Została też zamontowana deska – pantograf do silnika. Honda 2,3 km wreszcie będzie miała na czym zawisnąć. Trochę mi się serce krajało, gdy w pawęży wierciliśmy dziury pod śruby.
Dziób łódki z pokładem pierwszy raz pomalowanym na nowo.
I cały pokład już po drugim malowaniu. Malowałem Owatrolem D2. Bo jeszcze miałem pół puszki, dlatego. Na pokład jest ok, chociaż gdybym nie miał tego lakieru, i miał więcej czasu, poszukałbym czegoś innego… ale błyszczy się jak psu jajca.

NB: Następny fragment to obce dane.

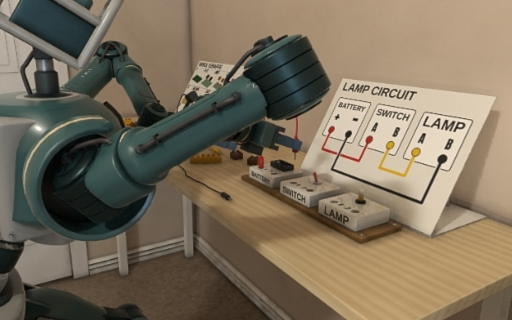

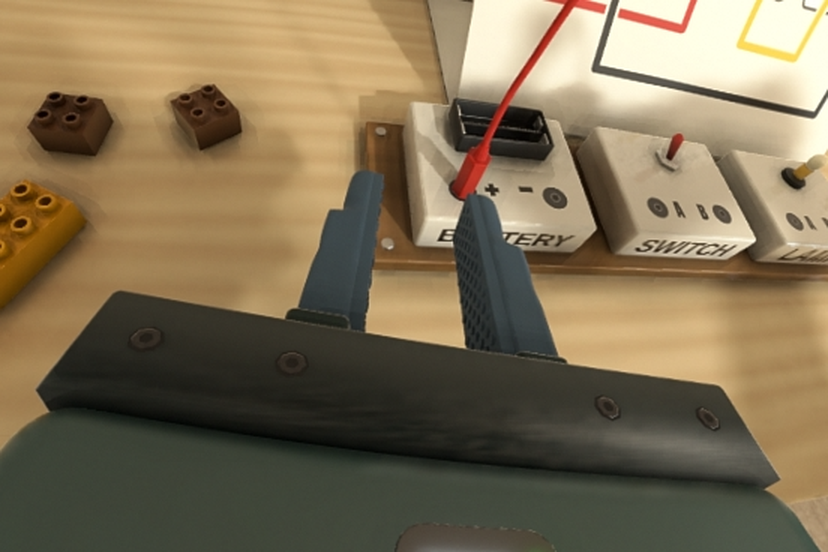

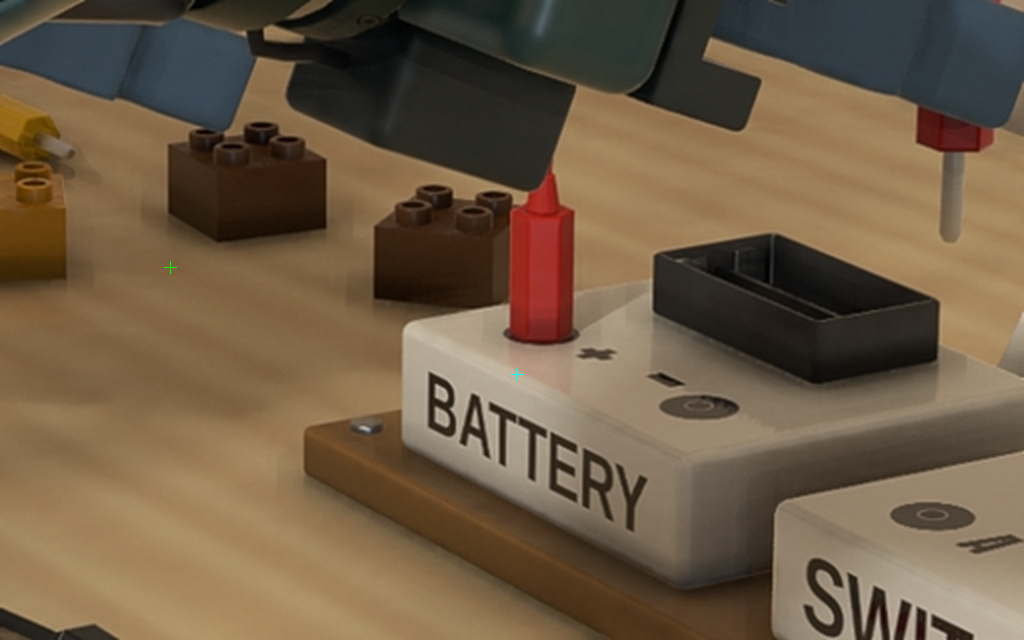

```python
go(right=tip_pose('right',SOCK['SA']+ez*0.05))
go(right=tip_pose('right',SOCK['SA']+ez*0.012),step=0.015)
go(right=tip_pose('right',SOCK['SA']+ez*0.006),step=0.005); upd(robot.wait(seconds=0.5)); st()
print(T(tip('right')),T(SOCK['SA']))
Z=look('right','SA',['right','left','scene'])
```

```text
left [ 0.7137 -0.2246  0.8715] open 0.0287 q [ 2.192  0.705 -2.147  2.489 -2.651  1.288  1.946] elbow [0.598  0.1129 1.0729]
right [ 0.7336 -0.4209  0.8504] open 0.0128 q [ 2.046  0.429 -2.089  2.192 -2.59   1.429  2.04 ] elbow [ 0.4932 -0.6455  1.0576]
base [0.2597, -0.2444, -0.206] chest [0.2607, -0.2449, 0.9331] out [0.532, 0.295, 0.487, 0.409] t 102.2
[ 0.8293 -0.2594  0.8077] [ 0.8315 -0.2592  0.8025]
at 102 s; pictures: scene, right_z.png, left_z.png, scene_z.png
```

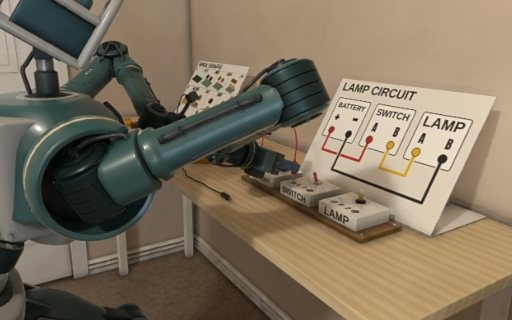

Gotowy do zaciągnięcia nad Zegrze.
Po wodowaniu łódka zaczęła brać wodę bardzo szybko. Ledwo dopłynęliśmy na w miarę płytkie miejsce żeby namakała. Na zdjęciach poniżej po dwóch dniach leżenia w wodzie.
Po dwóch dniach woda wybrana do suchego. Chwilowo, bo powoli zaczęła znowu się sączyć. Mam nadzieję, że za parę dni już tak nie będzie. 😉
Tu już zaciągnięta na swoje miejsce postojowe. Włożone gretingi, zamontowany ster, itp.. zaczyna wyglądać jak „gotowa do pływania” . Jeszcze maszt, miecz..ale już nie miałem siły na tę zabawę, poza tym samemu maszt jest ciężko montować.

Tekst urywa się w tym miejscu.